Anatomical Heart with Flowers Tattoos: History, Meanings & Designs

Anatomical Heart with Flowers Tattoos: History, Meanings & Designs

If you like a message that’s got a lot of traditional symbolism, but with a clever ‘twist’ at the end, then Anatomical heart with flowers tattoos might be exactly the thing. You’ve got a clinical rendering of a classic symbol, as well as different meanings for different flowers, and that’s just the start of it.

In today’s article we’ll explore some of the possibilities, by looking at the history, the traditional meanings, and even the popular placement options for this unique and deeply significant design option. Let’s talk about Anatomical heart tattoos and what a difference the addition of flowers can make!


What is the History of Anatomical Heart with Flowers Tattoos?

While we don’t know when the first Anatomical Heart with Flowers tattoos were done, we can be certain that it was a long time ago. After all, Anatomical hearts have been a fascination of mankind for a very long time indeed – dating back as far as the 5th century Greece B.C.

During this time, Aristotle pondered on the heart and in the 2nd century B.C., the famous Greek doctor Galen was theorizing about its inner workings. Leonardo Da Vinci would come along much later and his studies from the 1500s are being Googled while you are actually reading this!

That sets a pretty good precedent, we think, for the argument that these tattoos have been around, but how do flowers get into the equation? Well, that’s actually the simplest part to explain, it turns out. Adding lovely flowers to a heart rendered ‘clinical’ just shows how much we equate the heart with love.

Those flowers are there to ‘warm it up’, so to speak, and to add yet more layers to the rich symbolism of the anatomical heart. That’s already a ‘deep’ tattoo and as you can add whatever you like, the possibilities are pretty mind-boggling indeed!
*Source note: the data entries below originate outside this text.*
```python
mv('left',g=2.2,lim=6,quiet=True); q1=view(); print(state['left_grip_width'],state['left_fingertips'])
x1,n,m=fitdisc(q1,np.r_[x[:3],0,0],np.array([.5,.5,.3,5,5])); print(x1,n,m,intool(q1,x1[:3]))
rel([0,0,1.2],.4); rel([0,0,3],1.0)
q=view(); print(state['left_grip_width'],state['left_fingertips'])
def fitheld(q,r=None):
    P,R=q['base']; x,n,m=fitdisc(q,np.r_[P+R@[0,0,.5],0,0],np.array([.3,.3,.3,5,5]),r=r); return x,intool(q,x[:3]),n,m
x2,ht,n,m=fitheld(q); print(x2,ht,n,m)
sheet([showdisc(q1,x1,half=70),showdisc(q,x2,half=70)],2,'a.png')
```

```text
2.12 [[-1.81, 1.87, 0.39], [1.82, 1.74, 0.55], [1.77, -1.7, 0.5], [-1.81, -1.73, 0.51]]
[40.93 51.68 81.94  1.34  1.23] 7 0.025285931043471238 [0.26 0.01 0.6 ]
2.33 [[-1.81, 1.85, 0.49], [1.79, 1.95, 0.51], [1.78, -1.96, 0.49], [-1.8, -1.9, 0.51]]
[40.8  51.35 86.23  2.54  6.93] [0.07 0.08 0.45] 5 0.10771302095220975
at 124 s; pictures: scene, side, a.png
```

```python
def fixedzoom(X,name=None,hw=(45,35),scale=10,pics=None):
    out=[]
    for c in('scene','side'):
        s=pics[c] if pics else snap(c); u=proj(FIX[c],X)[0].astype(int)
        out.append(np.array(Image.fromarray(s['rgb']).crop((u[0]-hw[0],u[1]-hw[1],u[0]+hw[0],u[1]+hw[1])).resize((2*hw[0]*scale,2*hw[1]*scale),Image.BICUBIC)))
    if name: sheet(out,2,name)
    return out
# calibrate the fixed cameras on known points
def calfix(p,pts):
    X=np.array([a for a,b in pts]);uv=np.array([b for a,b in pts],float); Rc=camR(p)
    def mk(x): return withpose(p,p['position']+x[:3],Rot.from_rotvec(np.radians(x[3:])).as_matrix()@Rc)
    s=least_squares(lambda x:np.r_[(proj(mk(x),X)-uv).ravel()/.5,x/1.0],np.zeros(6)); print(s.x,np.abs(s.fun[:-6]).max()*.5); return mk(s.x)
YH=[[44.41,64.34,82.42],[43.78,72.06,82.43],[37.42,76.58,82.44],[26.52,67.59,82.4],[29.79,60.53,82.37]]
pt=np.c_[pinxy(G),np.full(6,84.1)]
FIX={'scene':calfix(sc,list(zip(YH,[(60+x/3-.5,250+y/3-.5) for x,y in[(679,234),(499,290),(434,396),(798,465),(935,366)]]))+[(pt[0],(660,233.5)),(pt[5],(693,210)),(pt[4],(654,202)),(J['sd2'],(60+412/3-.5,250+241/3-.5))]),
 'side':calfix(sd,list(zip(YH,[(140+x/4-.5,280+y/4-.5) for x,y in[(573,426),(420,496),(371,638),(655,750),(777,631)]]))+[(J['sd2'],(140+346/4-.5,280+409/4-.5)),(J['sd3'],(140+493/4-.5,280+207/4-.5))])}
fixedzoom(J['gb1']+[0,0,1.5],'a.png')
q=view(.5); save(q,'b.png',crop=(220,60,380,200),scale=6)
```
What Do Anatomical Heart with Flowers Tattoos Symbolize?

To understand the symbolism behind this kind of tattoo, we have to do much what the art has done to the heart – break it down to its parts.

First, we have the heart, long associated with love, but that in turn has been rendered more a thing of science by turning it into a collection of functions, rather than its traditional symbol. By adding flowers, you still get the symbolism of the anatomical rendering, but you’re also putting the love back into the science.

Thus, anatomical heart with flowers tattoos tend to say ‘love me, love my mind’ and imply that the owner believes in the ways of the heart, but they also believe in the proven science of it all. Even the type of flowers will be important in such a design.

For instance, red roses are flowers associated with love and the symbolism is pretty obvious, but if you have black roses or get a bit more subtle by adding Hyacinths, then you change the meaning to ‘my heart is dead’. It’s visually appearing, deep and direct (or sweetly subtle), and makes a fantastic option for truly memorable skin art.


What Do Anatomical Heart with Flowers Tattoos Mean?

Most commonly, Anatomical heart with flowers tattoos mean that the way to this person’s heart must include wooing their mind. While a standard heart depiction is all about love, by doing the anatomy route the owner is telling you something about themselves and what they believe.

Take close note of the flower too. Yellow flowers might mean that the person delights in anatomy and medical science, while the aforementioned roses and hyacinths could mean that love has been written off as a chemical process and not something magical.

An Anatomical heart with flowers could even indicate that the owner is an organ donator, with the flowers there to express that when they die, they will be giving the gift of life. It’s all about what you include in the imagery and the more carefully you select it, the more layered the meaning will be.


Where Do Anatomical Heart with Flowers Tattoos Usually Go?

The most common placement for Anatomical heart with flowers tattoos will be over the owner’s actual heart. There’s no rule about it, of course, and the next popular placement is on the upper, outer arm, so that the tattoo can get the attention it deserves.

Placed on the hip, this tattoo is much more intimate, and a good fit for those who are warm, but analytical, and very private about their hearts and their opinions.

Think about what you want to say and then decide how public you want your message to be, and the proper placement for you should quickly come to mind.


Characteristics and Styles of Anatomical Heart with Flowers Tattoos

While black and white depictions of an anatomical heart with flowers are out there, with the heart itself and with colorful flowers, color tattoos are the most popular varieties out there. They really make the design stick out and the combination of the clinical heart and the wild beauty of the flower really tickles the viewer’s mind.

This works in just about any style that you would like, though most often these are rendered to look like medical manuscripts, and sometimes even with specific cultures in mind – that’s the beauty of working with a subject that has captivated the world. The options that you have for your design are virtually endless.


Some final words on Anatomical heart and flower art

With the choice of an Anatomical heart with flowers, you really get the best of both worlds. You can incorporate the timeless symbolism of the heart, while also ‘bringing the mind to the party’, and then moving the final message back towards the heart with the addition of the flora.

It’s a message with overt and subtle aspects, so if you decide to create a tattoo of your own with an Anatomical heart and flowers, we highly recommend that you take your time with the design – with so much that you can potentially say, it would truly be a shame not to!